Dayen: We’ve been here before with retail; I remember a film about Walmart called The High Cost of Low Price. Saying that convenience and price comes with a cost is a hard sell, because Americans like convenience and low prices. How did you attempt to get that across?
Jacoby: As you can imagine, it’s something we struggled with quite a bit on how to frame all of it. The railroad of online commerce was a helpful frame to me for going about this. It’s really the genius of what Bezos did, the genius of network effects and return on scale. We looked at it through the lens of online commerce, and through the lens of monopoly law and how antitrust has been enforced through the last 30 years. Because there are people like Lina Khan and Barry Lynn who have been screaming about this, hurting competition in service of low prices. Being both the platform and a retailer on the platform, that says everything about Bezos’ genius.
Dayen: Did you come into this film with an impression of Amazon, and now after making the film how did that impression change?

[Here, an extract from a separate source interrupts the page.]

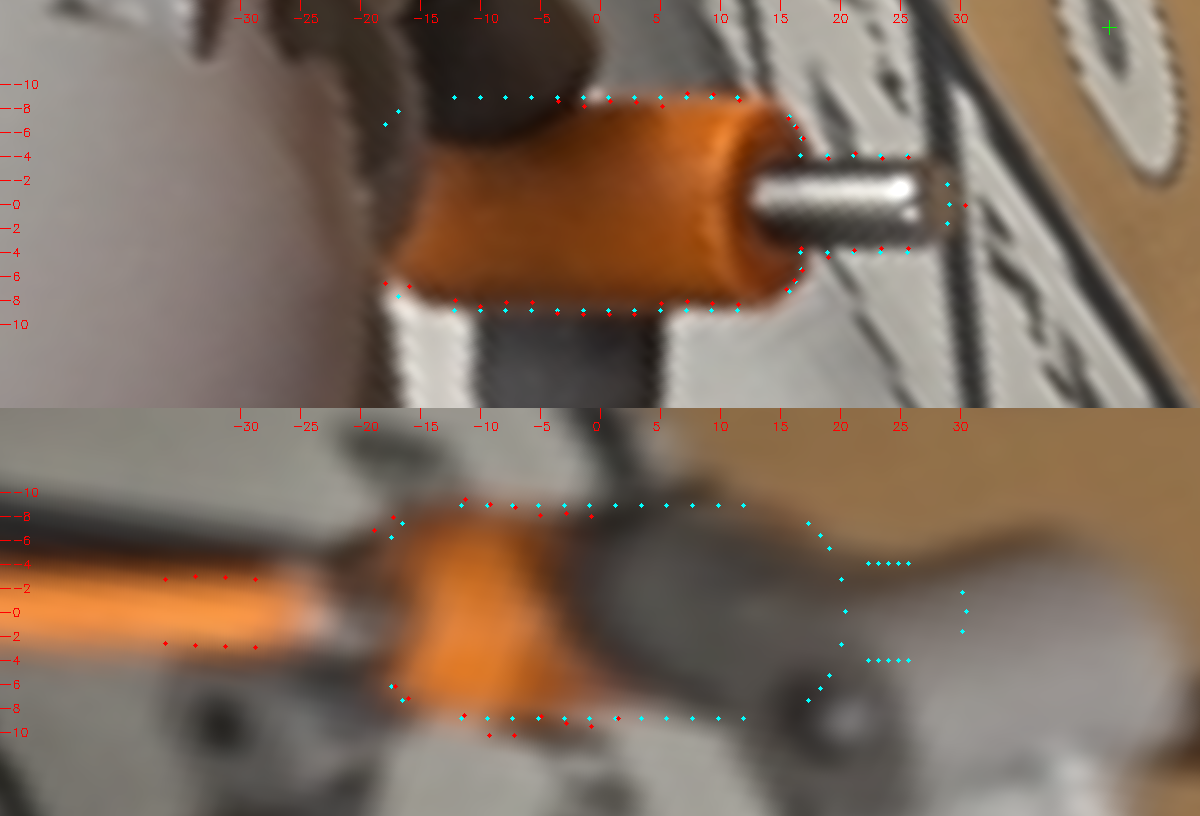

Jacoby: I came at it having not really considered Amazon so deeply. I was a Prime member but not a very active one. We had just finished a two-hour film on Facebook. The stakes seemed really high with Facebook, corrupting the flow of information and turning our politics upside down. My editors said, “Why don’t you look at Amazon?” To me there seemed like no central tension. If the question was are they too powerful, could you make a story about it? I didn’t think much about Bezos, the ultimate capitalist in modern times, someone who puts others to shame. So I came at it with very little knowledge, and had astonishment at everything along the way. This is a story beyond anything I ever thought about Amazon. That’s why the early years were so important to me. And then, for example, I had known about workplace grievances, but as we talked to different workers, the grievances like injuries were very important but it was missing the bigger picture, how they’re changing the blue-collar job workforce in this country. There were things about data and experimentation that were fascinating and very deep. So it was much more systemic. It was surprise after surprise.

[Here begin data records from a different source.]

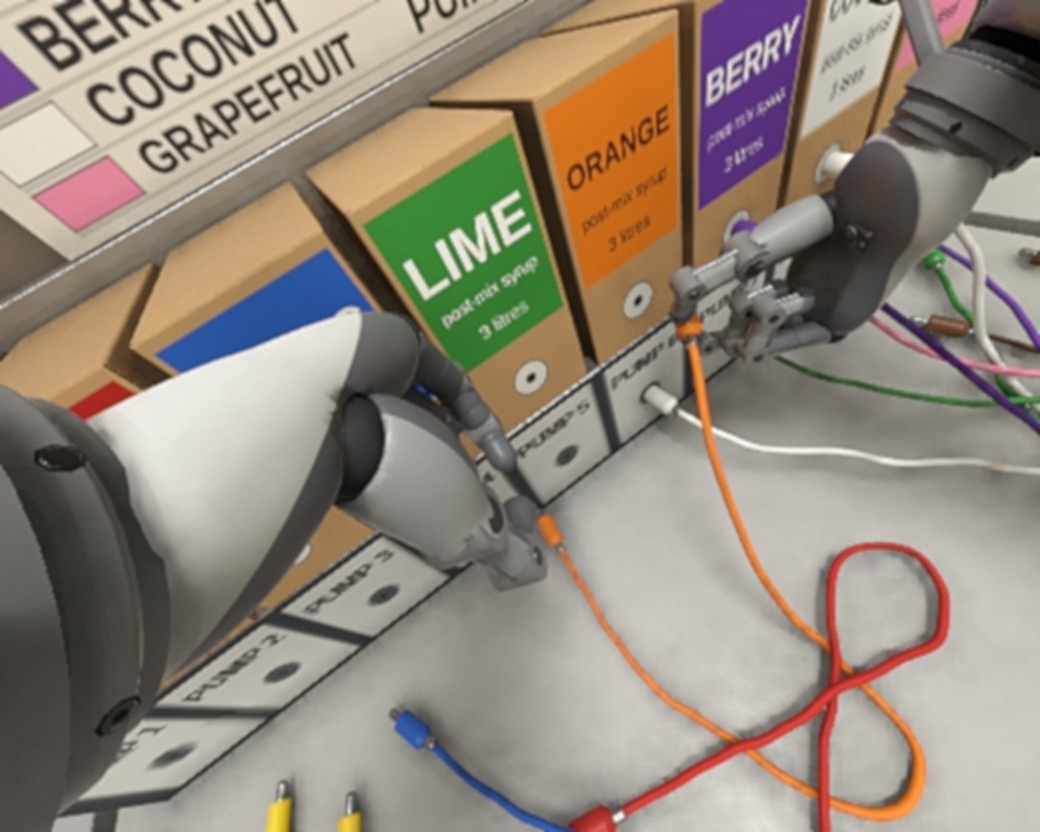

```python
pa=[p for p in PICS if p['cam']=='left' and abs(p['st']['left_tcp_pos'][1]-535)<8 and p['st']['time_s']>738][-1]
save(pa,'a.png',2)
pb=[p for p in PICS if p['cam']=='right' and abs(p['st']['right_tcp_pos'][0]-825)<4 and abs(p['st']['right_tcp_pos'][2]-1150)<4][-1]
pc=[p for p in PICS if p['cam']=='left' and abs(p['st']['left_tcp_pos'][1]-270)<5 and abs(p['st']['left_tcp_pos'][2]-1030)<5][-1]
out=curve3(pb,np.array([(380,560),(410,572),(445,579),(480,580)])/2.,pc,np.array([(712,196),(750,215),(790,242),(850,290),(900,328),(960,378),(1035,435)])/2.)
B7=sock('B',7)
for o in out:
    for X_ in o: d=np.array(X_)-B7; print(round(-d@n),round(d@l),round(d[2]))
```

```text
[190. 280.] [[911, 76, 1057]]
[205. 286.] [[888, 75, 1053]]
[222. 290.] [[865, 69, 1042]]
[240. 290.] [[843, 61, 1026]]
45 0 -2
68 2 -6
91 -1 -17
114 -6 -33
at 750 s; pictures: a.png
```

Dayen: We are seeing renewed scrutiny into Amazon and other big firms. Do you believe there’s a case to break this company up?
Jacoby: One thing I’ve realized in talking to so many diff antitrust experts, this term “break them up,” we have a precedent with AT&T and the Bells, but it’s probably better to be specific about these things. Congress can say, with Amazon, you cannot be in one business and also another. Not about making a case, much more an act of Congress to say you can’t allow Amazon in X biz or Y biz.
Dayen: Like structural separation.
Jacoby: Yes, structural separation. So it’s better to be more specific than saying the [Elizabeth] Warren and [Bernie] Sanders “break them up” thing. Then there are things like being a common carrier, regulated like the railroads were [a common carrier is required by law to allow equal access to its platform for everyone]. With enforcement, there’s not much of a doubt when you talk to people with any experience that there’s plenty for the FTC to investigate about with Amazon using market dominance for unfair play. There’s so much that the FTC could easily look into. It’s not just about consumer welfare. Then you have Congressman [David] Cicilline’s antitrust committee. And he said in the film, “We’ve found anti-competitive behavior in all the tech giants.” There’s the enforcement aspect, we’ve got robust antitrust laws, the spirit is there. And these interesting ideas getting are batted around.
Dayen: I like to talk about rent control, Amazon imposes these rents on the third-party sellers who sell on the site, and there needs to be some regulation of that. Like rent control.
Jacoby: That’s an interesting way to put it. Another way to talk about rent control is common carriage. That’s one and the same. It’s just a way to regulate Amazon’s marketplace.